Gold closed the year in overseas trading at $438.70, up $1.60. Silver was unchanged at $6.79. The yen was especially strong, climbing last to 102.45.
The John Brimelow Report
At least India enjoyed December
Friday, December 31 2004
Indian ex-duty premiums: AM $8.27, PM $9.91, with world gold at $437.20 and $437.45. High and extremely high: very lavish for legal imports. The rupee closed at $1 = R43.45 today, a 5-year high, and the Bombay Stock Exchange rose 1.23% to close at another record high. Since the May low, it has risen 56%. Expectations are firm that 2005 will see continued inflows of foreign portfolio investment capital. Bolstered by the "Wealth effect", India looks like continuing to be a strong bidder for world gold next month: ominous for the Bears.

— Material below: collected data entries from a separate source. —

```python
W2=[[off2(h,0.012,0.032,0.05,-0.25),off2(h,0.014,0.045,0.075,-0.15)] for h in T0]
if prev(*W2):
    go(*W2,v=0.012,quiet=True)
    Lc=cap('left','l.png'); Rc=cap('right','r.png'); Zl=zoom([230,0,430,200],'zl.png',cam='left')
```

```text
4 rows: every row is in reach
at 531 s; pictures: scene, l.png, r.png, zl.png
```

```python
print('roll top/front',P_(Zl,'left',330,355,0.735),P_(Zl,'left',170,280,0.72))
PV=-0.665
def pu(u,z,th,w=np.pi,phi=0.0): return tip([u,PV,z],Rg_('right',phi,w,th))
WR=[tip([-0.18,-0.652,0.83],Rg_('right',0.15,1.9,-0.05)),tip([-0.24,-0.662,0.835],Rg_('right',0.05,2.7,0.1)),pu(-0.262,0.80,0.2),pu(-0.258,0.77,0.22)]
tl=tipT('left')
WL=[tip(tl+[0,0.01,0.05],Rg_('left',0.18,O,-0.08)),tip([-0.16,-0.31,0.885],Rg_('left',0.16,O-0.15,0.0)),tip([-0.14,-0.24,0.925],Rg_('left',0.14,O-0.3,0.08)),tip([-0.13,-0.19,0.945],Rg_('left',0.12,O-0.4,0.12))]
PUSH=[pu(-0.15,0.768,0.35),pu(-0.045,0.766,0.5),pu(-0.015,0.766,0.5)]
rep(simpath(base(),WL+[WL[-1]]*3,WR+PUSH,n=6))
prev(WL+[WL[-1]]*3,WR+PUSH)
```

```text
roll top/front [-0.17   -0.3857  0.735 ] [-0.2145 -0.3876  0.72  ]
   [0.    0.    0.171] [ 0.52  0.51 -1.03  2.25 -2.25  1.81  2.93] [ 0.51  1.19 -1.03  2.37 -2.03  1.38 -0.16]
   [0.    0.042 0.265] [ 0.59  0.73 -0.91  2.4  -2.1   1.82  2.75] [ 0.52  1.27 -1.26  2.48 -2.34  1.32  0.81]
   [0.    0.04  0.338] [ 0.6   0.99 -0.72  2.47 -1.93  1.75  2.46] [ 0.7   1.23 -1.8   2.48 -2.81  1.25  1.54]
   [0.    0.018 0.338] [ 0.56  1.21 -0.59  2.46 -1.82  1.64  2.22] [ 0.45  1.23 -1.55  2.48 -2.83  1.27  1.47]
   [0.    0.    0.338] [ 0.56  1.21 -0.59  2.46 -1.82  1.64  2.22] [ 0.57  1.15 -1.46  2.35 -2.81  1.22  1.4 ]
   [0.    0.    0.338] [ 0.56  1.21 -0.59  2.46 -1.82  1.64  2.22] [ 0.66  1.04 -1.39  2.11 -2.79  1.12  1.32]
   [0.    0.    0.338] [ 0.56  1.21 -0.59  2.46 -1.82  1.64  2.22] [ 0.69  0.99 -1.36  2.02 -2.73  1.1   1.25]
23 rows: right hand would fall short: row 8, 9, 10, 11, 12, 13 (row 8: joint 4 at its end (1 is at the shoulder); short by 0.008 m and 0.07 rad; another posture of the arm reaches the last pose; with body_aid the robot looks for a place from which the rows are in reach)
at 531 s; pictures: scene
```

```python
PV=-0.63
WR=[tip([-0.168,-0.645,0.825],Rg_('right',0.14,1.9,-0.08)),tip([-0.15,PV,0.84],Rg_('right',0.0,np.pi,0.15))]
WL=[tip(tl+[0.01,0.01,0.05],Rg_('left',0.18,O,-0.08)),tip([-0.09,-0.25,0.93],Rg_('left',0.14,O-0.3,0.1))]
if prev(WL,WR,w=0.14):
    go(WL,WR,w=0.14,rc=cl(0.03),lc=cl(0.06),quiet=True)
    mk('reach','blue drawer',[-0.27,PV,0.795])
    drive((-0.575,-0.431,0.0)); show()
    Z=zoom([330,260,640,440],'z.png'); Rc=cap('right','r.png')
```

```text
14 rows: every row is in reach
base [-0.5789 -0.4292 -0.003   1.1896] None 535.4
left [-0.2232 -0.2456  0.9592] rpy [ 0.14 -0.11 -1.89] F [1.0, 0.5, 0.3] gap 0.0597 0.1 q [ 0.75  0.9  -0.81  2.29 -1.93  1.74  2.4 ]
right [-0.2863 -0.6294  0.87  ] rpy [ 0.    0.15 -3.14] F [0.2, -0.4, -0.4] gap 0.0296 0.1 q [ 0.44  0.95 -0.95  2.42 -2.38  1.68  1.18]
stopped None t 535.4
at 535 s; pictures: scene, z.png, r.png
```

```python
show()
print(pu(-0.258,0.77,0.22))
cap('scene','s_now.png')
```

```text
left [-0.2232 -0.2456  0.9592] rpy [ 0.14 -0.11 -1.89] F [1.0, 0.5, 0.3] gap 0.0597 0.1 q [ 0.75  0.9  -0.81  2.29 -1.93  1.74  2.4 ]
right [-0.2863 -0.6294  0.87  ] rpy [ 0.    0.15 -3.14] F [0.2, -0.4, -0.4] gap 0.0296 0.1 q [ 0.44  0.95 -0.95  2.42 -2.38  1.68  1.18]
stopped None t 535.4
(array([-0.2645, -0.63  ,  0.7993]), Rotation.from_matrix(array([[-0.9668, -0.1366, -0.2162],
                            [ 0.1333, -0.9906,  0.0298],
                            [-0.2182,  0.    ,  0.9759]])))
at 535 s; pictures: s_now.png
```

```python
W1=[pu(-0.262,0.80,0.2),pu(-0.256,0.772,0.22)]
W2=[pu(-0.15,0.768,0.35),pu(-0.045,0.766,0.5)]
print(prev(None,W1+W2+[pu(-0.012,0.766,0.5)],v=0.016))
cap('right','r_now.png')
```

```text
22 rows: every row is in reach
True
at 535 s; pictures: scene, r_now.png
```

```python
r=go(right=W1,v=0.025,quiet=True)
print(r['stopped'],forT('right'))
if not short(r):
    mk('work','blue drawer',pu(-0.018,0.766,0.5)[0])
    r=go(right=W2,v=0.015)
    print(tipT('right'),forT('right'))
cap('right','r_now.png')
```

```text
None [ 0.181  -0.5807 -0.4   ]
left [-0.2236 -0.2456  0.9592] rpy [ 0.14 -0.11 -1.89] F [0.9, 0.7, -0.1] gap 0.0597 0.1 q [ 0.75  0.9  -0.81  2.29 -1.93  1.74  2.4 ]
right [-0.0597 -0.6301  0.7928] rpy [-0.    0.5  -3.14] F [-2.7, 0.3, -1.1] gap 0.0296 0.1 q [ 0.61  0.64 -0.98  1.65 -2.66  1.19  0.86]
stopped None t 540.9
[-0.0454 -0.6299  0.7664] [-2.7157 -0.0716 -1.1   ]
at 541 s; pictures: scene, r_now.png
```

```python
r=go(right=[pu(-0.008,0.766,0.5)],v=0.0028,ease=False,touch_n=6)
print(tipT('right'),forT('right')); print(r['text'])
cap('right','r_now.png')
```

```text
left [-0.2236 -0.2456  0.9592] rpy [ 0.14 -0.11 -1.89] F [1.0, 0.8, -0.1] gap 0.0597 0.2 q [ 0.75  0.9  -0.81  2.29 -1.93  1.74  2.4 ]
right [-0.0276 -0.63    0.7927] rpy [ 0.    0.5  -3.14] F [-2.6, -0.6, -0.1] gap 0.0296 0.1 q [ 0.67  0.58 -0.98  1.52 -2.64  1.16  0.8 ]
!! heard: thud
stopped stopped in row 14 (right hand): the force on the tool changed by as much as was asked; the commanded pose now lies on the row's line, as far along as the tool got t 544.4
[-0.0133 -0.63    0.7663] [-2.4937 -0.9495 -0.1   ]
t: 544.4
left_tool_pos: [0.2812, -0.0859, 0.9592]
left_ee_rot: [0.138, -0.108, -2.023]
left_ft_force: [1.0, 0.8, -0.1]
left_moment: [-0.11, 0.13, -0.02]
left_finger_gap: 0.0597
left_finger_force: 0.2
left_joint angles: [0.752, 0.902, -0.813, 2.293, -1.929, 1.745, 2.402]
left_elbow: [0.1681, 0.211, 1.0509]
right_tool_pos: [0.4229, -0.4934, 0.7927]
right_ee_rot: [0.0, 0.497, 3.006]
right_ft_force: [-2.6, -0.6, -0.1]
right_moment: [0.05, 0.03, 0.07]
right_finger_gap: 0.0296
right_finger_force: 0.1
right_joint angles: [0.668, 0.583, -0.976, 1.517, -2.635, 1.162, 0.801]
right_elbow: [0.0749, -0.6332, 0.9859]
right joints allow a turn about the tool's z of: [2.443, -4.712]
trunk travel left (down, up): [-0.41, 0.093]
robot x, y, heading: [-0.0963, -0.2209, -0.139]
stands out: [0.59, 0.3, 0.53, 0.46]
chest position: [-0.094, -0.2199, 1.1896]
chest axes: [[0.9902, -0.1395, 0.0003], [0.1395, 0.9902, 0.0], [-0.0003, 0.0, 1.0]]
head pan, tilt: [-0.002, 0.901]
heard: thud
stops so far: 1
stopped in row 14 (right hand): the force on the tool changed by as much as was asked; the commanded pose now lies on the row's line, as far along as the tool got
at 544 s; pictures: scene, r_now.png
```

Gold-hostile forces were quite busy yesterday and today. Mitsui-London ominously remarks of yesterday:
"Initially a push lower yesterday on the gold with the same firm seller coming back in, but around 434 gold held…and short covering came in, so gold rallied back towards 439." (JB emphasis)
ScotiaMocatta’s version is
"Gold opened slightly lower today as light fund selling continued yesterday's trend. The metal made an early morning low of 433.50/434.00 (incrementally higher than yesterdays low) where good physical demand helped support the price. Failing to break that support level initiated light profit taking and in thin market conditions the priced rallied quickly."
Reuters quotes London traders this morning:
"Dealers reported some two-way interest but volumes were low, with investment bank selling meeting Far East buying interest.
"The buying seen so far is probably physically related…" a dealer said."
As noted yesterday, the small, 3705 contract decline reported for Wednesday’s heavy trading implies only about a third of the week’s open interest build was eradicated. If the expansion this week, mainly put on as world gold tried to clear $445, was short selling, the shorts are going to be in difficulty next week facing an energized India and the other physical buyers. This would imply a sharp rally. If the growth substantially reflected a long seller (most likely Official) a rally would more likely be slower. But unless the seller is willing to continue at the same large scale – 35 net tonnes of Comex gold on Monday and Tuesday this week – a rally is inevitable.